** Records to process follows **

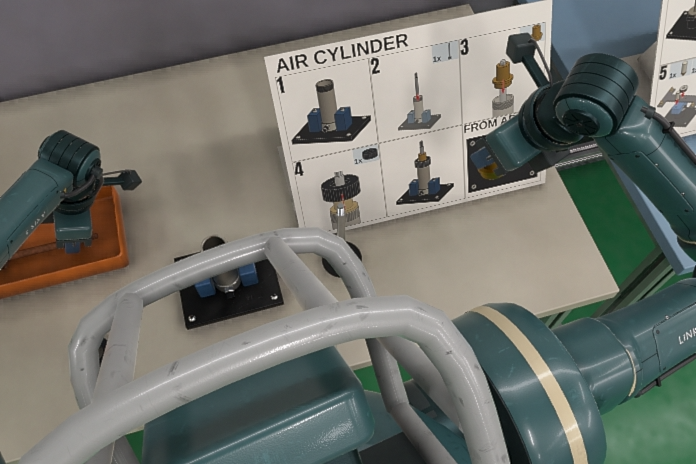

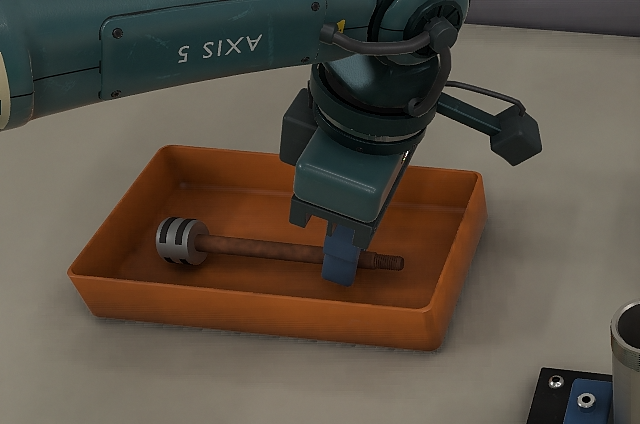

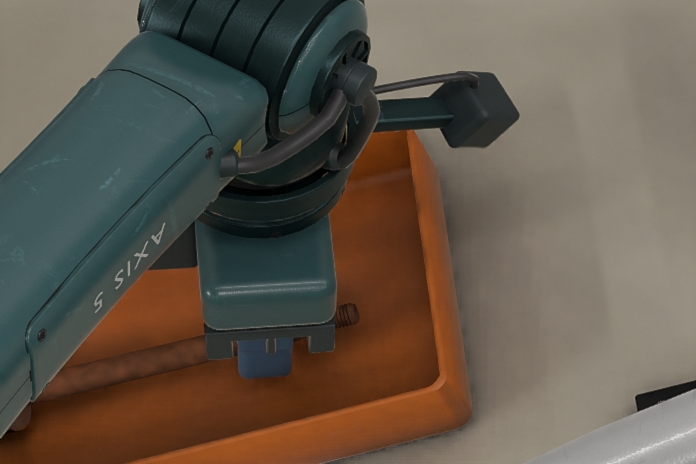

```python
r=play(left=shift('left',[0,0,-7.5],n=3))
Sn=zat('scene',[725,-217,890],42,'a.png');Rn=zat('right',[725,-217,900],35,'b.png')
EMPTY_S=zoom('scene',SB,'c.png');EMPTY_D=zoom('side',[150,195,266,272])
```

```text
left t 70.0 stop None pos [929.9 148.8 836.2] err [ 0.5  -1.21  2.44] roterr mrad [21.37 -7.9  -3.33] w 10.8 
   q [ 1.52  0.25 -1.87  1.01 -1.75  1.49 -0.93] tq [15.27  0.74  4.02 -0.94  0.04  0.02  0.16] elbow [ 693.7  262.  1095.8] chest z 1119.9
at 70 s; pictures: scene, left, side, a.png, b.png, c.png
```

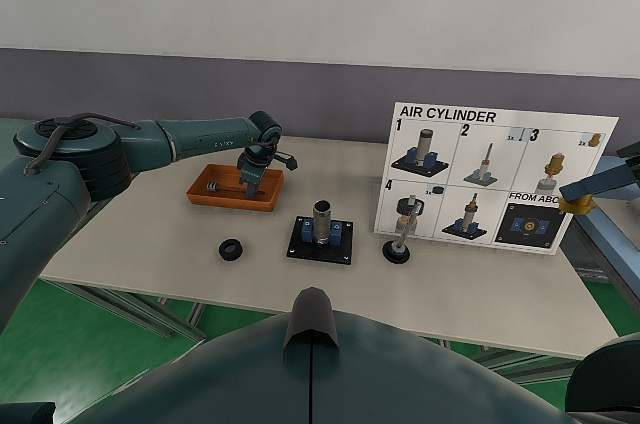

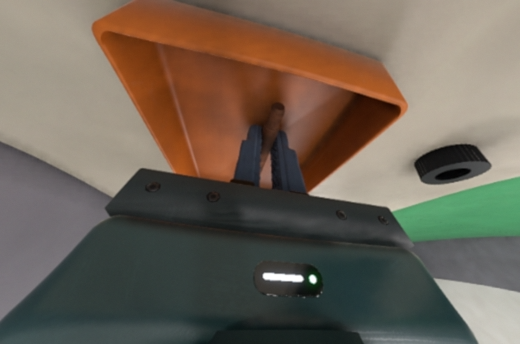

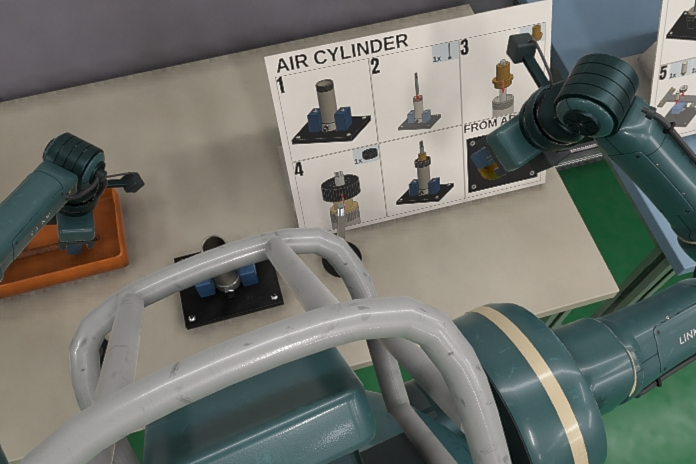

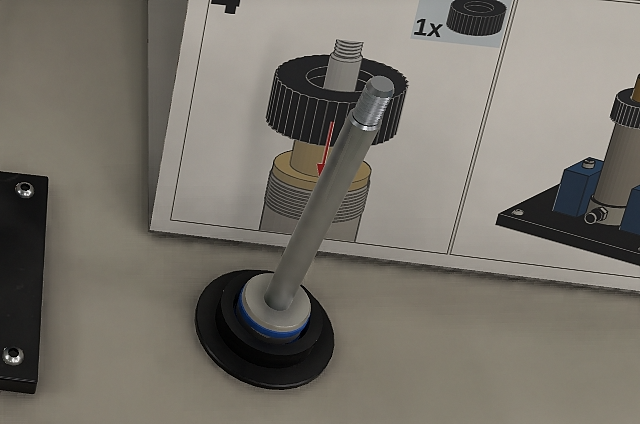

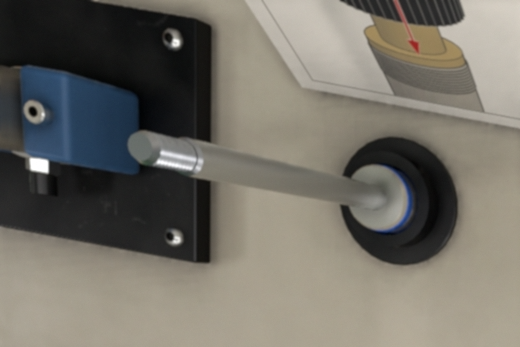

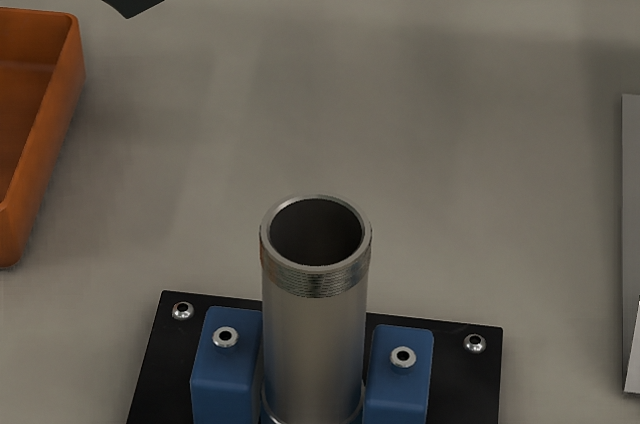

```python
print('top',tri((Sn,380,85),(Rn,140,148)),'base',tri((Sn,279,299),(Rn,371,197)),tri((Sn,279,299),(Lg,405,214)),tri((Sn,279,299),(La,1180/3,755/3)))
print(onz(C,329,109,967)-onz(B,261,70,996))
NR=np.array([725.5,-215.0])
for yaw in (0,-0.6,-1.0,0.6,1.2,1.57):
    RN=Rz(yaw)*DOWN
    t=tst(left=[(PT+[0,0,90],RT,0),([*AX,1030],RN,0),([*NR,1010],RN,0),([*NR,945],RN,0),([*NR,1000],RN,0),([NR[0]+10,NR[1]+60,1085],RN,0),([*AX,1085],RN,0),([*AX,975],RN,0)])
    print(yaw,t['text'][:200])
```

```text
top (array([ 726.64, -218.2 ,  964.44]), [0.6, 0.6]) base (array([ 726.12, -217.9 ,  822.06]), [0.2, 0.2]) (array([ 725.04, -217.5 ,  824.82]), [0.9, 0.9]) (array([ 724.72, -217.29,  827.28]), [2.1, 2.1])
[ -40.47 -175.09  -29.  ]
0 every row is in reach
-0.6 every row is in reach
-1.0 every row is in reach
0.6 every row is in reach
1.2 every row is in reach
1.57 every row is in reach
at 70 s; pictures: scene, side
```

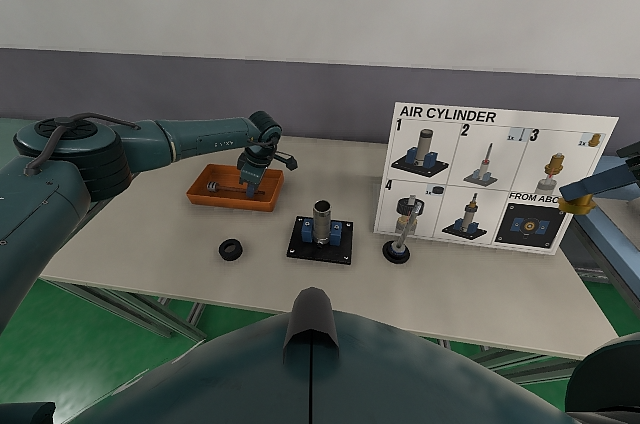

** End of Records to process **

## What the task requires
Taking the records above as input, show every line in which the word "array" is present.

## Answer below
NR=np.array([725.5,-215.0])
top (array([ 726.64, -218.2 ,  964.44]), [0.6, 0.6]) base (array([ 726.12, -217.9 ,  822.06]), [0.2, 0.2]) (array([ 725.04, -217.5 ,  824.82]), [0.9, 0.9]) (array([ 724.72, -217.29,  827.28]), [2.1, 2.1])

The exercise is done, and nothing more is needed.